The Bobby Cast will be right back. Welcome back to the Bobby Cast.

Sarah Buxton talks about Keith Urban recording her song Stupid Boy and how it changed her life.

And it was treated differently on the record. We cut it with no click track, which is something you would never do if it was going.

To be a single.

So you had a little more freedom, yeah, to go your own way even in yeah, very small details, but you weren't right on with how exactly it's supposed to be right now.

I'll say Innocence is one that I feel like I was being more authentic too, like that's an actual story and it's like so, but yeah, I'm with you, like Stupid Boy was totally There's just these songs that are gifts. That's the kind of land and you don't really remember. I mean, I can tell you, like the beginning of how that song was written, but.

Well, I'm curious because you write it and then you put it on your record and then did it until Keith Nicole and we'll get to that story in second, until it was discovered and redone, like did it reach its peak? It it was just a song that you were proud of that existed and they kind of went away.

No, I I felt that it was really special, like when I for me, like I felt like it was special.

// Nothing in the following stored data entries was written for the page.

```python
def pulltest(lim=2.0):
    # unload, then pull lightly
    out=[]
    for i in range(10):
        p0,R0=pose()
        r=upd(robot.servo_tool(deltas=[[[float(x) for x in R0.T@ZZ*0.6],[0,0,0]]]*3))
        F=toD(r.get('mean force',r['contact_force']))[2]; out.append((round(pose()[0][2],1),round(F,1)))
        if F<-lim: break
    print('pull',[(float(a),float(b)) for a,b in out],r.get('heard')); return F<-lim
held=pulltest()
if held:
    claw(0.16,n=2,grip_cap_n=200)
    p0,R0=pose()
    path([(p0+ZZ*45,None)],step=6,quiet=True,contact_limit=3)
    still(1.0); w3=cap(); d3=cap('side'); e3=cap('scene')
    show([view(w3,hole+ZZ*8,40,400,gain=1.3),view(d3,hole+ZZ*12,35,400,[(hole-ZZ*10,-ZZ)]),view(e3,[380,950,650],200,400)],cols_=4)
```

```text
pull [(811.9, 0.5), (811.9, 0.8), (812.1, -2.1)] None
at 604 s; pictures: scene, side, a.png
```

For me, and then and then he.

Heard it like I I it was just special to me.

I knew.

I knew the day that I wrote it. I was like, damn, I love this song. It was like a new a new thing for me.

How did he hear it?

Well, Betsy Cook was her name at the time. Now she has a different last name, and then her name became Betsy McHugh. But she was working for Borman Keith's manager at the time, and she's my age, really good friend of mine, and we were just meeting. She says that she played it for him on the bus. And then I've heard Dan say that he played it for Keith, so I'm not quite sure if we'd have to ask Keith how he heard it. But I heard that Betsy played it for him on the bus. And it wasn't like do you want to cut this song? It was like we I really want you to meet this girl, because you know.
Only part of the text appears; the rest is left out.